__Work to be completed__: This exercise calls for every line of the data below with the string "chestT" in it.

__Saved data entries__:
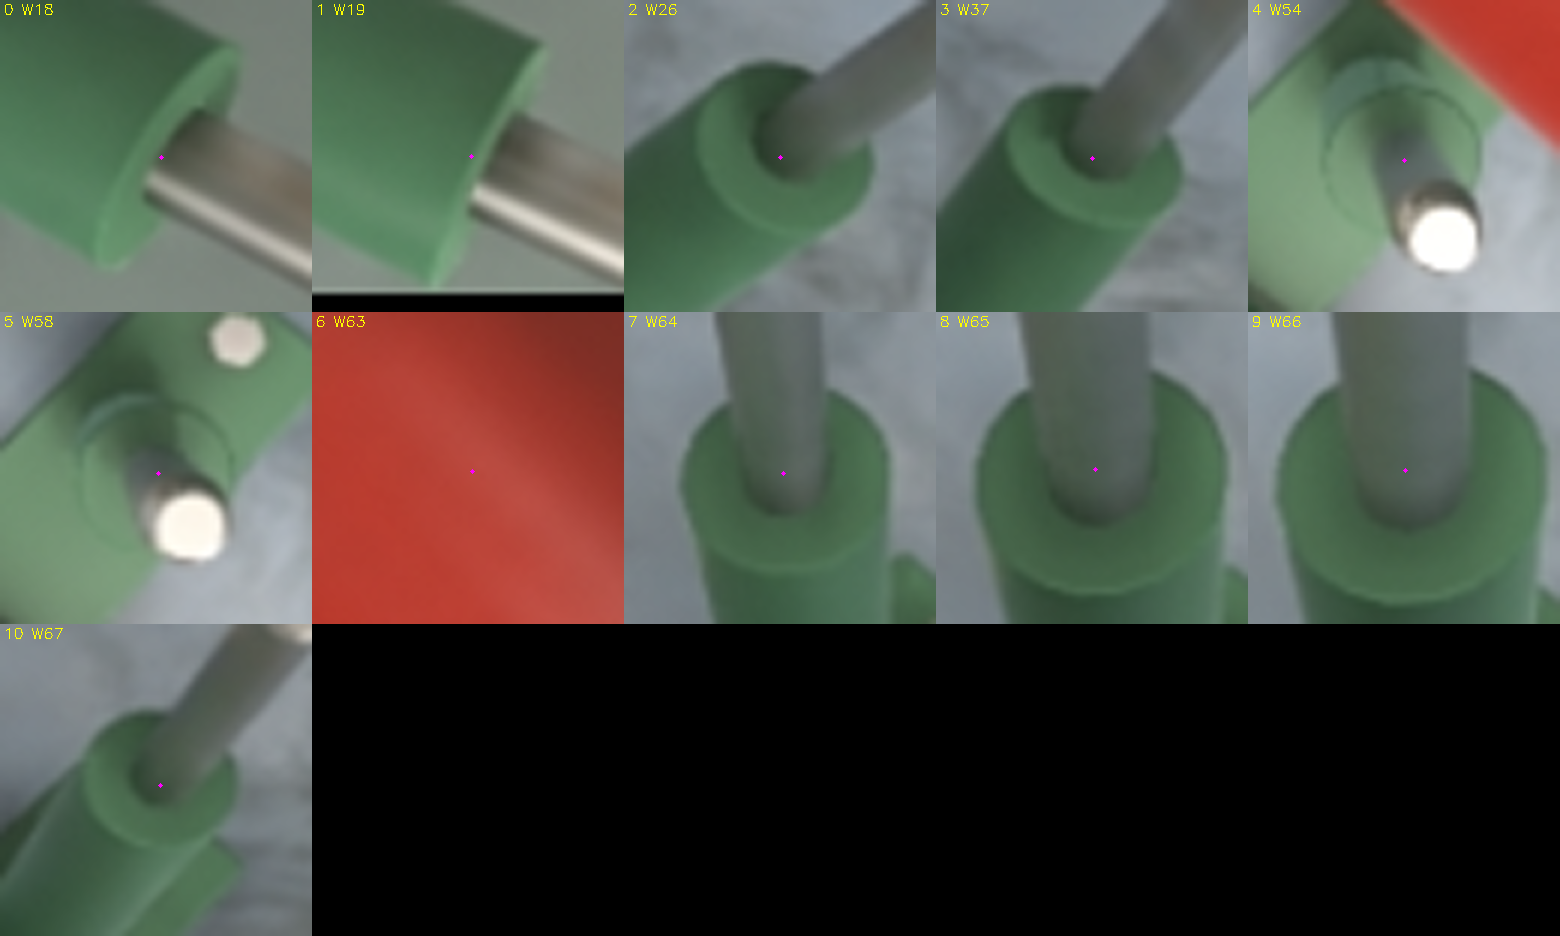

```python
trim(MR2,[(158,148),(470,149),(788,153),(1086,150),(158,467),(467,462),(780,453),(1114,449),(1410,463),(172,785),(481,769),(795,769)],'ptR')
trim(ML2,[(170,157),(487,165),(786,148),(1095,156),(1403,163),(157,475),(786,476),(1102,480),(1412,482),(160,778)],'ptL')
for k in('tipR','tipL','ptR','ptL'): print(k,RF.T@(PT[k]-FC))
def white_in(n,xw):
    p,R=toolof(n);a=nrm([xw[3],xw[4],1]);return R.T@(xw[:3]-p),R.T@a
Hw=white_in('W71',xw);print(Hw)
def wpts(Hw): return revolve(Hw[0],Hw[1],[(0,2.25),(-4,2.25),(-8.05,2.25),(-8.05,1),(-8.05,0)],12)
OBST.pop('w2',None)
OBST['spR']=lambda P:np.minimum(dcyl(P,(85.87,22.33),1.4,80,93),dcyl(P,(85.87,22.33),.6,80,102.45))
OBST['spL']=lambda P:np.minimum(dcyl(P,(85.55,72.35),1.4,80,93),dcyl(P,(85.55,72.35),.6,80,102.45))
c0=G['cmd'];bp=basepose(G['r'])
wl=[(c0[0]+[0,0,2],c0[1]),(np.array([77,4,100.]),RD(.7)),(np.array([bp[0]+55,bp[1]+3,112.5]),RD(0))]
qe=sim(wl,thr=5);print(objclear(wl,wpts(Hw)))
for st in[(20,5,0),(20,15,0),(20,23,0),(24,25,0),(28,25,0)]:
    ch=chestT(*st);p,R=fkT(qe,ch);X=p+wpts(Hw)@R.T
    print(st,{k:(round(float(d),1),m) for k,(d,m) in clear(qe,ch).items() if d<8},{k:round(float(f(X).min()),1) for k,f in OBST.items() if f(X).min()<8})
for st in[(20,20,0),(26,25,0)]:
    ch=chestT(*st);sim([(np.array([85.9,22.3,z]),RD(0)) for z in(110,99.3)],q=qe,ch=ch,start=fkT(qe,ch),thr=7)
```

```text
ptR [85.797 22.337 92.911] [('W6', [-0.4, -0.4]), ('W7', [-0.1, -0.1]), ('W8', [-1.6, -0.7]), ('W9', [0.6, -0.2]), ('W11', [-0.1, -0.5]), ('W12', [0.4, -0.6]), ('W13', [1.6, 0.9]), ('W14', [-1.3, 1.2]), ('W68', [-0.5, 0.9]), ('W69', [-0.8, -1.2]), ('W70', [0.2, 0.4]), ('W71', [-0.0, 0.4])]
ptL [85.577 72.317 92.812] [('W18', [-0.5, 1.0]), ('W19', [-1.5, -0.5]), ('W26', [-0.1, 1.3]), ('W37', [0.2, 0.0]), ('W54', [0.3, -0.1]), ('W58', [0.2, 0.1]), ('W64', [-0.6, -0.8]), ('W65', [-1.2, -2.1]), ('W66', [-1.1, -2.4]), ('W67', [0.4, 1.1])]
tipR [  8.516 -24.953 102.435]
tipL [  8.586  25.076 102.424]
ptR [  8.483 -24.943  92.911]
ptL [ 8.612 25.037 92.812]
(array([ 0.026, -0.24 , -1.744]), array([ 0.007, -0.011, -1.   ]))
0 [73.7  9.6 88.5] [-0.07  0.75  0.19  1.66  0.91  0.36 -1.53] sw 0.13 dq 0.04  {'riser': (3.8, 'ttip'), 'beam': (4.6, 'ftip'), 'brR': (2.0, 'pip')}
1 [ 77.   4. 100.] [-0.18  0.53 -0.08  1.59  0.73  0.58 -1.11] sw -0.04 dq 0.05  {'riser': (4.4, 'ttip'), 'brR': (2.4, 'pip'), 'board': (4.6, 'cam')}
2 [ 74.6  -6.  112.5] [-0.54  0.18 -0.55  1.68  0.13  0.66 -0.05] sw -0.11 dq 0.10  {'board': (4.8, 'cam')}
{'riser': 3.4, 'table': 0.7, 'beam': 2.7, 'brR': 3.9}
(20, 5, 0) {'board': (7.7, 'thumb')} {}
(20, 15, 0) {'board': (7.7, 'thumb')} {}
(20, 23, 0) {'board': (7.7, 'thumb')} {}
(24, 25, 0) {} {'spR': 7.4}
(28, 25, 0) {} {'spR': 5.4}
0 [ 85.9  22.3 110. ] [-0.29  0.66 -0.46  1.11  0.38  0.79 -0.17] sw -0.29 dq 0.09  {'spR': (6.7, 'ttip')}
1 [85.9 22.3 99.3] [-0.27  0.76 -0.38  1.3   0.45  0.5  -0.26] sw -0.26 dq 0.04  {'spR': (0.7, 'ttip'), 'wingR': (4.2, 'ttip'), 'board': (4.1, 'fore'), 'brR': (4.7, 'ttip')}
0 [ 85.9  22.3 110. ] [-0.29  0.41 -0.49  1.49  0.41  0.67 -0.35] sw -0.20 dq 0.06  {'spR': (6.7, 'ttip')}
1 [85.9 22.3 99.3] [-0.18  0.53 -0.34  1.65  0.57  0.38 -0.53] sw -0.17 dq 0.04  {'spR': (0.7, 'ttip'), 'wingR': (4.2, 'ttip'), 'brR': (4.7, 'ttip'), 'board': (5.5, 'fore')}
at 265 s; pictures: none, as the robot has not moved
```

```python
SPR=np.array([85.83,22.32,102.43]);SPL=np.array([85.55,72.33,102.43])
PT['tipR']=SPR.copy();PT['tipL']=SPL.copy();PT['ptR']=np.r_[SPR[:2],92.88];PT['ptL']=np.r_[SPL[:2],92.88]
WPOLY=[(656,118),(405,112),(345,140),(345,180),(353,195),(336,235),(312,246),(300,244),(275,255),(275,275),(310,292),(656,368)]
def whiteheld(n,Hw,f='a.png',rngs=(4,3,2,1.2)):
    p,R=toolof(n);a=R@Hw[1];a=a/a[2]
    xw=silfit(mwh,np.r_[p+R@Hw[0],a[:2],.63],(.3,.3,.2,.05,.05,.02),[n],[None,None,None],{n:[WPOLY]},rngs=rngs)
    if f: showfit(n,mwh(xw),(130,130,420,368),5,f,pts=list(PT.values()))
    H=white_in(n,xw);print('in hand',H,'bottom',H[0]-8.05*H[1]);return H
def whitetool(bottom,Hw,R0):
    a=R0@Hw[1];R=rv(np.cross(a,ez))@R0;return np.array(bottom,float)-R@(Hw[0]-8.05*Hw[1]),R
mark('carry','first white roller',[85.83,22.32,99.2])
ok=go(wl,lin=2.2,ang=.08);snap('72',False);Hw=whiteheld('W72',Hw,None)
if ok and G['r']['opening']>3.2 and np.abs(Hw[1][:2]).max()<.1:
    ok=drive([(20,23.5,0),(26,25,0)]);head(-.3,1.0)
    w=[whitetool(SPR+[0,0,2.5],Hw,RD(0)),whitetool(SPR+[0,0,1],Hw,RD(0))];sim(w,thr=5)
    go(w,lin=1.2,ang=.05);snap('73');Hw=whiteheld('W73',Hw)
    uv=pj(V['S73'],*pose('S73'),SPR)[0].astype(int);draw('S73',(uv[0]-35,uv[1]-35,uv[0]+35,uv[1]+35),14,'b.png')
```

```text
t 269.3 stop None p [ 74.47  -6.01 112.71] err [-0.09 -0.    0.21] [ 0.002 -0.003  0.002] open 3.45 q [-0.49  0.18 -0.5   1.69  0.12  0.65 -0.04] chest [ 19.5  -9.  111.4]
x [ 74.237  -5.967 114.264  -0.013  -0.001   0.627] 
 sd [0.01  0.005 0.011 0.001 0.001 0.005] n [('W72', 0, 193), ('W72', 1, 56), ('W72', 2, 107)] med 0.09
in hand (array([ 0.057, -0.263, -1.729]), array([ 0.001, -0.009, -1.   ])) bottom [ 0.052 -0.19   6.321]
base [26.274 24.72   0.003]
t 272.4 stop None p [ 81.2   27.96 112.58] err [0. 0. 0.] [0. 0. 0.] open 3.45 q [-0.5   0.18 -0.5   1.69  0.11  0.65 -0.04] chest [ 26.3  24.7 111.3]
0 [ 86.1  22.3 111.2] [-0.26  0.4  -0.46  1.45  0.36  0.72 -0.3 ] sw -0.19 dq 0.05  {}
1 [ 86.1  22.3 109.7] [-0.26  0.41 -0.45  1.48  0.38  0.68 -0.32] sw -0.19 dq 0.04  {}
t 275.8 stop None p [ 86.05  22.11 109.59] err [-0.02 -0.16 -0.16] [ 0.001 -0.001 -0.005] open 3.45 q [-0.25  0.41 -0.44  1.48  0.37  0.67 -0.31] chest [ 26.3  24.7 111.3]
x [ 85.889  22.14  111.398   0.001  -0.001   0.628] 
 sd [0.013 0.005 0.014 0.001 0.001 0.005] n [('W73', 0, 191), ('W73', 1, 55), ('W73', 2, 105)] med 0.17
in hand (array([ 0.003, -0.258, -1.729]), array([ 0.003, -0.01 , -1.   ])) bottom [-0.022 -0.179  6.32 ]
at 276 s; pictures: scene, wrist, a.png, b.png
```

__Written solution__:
    ch=chestT(*st);p,R=fkT(qe,ch);X=p+wpts(Hw)@R.T
    ch=chestT(*st);sim([(np.array([85.9,22.3,z]),RD(0)) for z in(110,99.3)],q=qe,ch=ch,start=fkT(qe,ch),thr=7)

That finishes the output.